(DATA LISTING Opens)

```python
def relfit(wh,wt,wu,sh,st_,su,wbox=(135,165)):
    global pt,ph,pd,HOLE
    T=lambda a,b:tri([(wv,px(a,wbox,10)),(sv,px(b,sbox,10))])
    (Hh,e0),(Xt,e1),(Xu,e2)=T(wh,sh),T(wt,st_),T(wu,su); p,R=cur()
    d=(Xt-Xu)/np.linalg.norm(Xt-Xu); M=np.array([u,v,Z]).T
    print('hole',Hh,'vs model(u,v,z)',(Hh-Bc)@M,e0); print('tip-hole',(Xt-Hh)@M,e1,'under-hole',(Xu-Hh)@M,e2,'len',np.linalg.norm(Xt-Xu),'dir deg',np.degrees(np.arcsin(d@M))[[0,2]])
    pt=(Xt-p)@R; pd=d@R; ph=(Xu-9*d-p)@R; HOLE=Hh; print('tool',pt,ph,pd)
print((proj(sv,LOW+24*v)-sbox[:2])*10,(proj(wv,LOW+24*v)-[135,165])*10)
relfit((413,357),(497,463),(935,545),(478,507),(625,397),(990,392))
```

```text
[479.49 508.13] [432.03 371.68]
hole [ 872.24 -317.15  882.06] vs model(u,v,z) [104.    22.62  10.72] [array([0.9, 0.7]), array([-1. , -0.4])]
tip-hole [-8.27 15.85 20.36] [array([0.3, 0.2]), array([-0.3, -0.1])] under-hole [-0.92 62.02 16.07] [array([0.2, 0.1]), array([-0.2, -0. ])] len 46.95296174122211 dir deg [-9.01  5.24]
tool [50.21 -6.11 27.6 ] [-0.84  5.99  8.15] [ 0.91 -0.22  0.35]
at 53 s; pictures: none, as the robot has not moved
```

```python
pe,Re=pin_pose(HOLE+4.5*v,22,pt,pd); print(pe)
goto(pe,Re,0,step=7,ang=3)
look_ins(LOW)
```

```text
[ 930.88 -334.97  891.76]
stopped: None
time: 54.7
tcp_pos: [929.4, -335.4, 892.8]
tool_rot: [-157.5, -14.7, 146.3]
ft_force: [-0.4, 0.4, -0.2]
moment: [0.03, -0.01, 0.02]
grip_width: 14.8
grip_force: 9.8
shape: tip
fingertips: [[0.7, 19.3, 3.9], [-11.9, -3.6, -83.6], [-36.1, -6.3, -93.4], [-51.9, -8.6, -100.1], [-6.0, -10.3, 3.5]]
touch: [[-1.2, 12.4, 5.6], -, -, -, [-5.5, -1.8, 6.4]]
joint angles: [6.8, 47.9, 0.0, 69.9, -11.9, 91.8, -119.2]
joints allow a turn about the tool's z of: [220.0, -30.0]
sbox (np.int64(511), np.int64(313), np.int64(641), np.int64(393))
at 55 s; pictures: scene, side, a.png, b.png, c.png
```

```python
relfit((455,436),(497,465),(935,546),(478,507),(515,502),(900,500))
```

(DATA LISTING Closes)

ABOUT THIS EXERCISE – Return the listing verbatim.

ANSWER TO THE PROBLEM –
```python
def relfit(wh,wt,wu,sh,st_,su,wbox=(135,165)):
    global pt,ph,pd,HOLE
    T=lambda a,b:tri([(wv,px(a,wbox,10)),(sv,px(b,sbox,10))])
    (Hh,e0),(Xt,e1),(Xu,e2)=T(wh,sh),T(wt,st_),T(wu,su); p,R=cur()
    d=(Xt-Xu)/np.linalg.norm(Xt-Xu); M=np.array([u,v,Z]).T
    print('hole',Hh,'vs model(u,v,z)',(Hh-Bc)@M,e0); print('tip-hole',(Xt-Hh)@M,e1,'under-hole',(Xu-Hh)@M,e2,'len',np.linalg.norm(Xt-Xu),'dir deg',np.degrees(np.arcsin(d@M))[[0,2]])
    pt=(Xt-p)@R; pd=d@R; ph=(Xu-9*d-p)@R; HOLE=Hh; print('tool',pt,ph,pd)
print((proj(sv,LOW+24*v)-sbox[:2])*10,(proj(wv,LOW+24*v)-[135,165])*10)
relfit((413,357),(497,463),(935,545),(478,507),(625,397),(990,392))
```

```text
[479.49 508.13] [432.03 371.68]
hole [ 872.24 -317.15  882.06] vs model(u,v,z) [104.    22.62  10.72] [array([0.9, 0.7]), array([-1. , -0.4])]
tip-hole [-8.27 15.85 20.36] [array([0.3, 0.2]), array([-0.3, -0.1])] under-hole [-0.92 62.02 16.07] [array([0.2, 0.1]), array([-0.2, -0. ])] len 46.95296174122211 dir deg [-9.01  5.24]
tool [50.21 -6.11 27.6 ] [-0.84  5.99  8.15] [ 0.91 -0.22  0.35]
at 53 s; pictures: none, as the robot has not moved
```

```python
pe,Re=pin_pose(HOLE+4.5*v,22,pt,pd); print(pe)
goto(pe,Re,0,step=7,ang=3)
look_ins(LOW)
```

```text
[ 930.88 -334.97  891.76]
stopped: None
time: 54.7
tcp_pos: [929.4, -335.4, 892.8]
tool_rot: [-157.5, -14.7, 146.3]
ft_force: [-0.4, 0.4, -0.2]
moment: [0.03, -0.01, 0.02]
grip_width: 14.8
grip_force: 9.8
shape: tip
fingertips: [[0.7, 19.3, 3.9], [-11.9, -3.6, -83.6], [-36.1, -6.3, -93.4], [-51.9, -8.6, -100.1], [-6.0, -10.3, 3.5]]
touch: [[-1.2, 12.4, 5.6], -, -, -, [-5.5, -1.8, 6.4]]
joint angles: [6.8, 47.9, 0.0, 69.9, -11.9, 91.8, -119.2]
joints allow a turn about the tool's z of: [220.0, -30.0]
sbox (np.int64(511), np.int64(313), np.int64(641), np.int64(393))
at 55 s; pictures: scene, side, a.png, b.png, c.png
```

```python
relfit((455,436),(497,465),(935,546),(478,507),(515,502),(900,500))
```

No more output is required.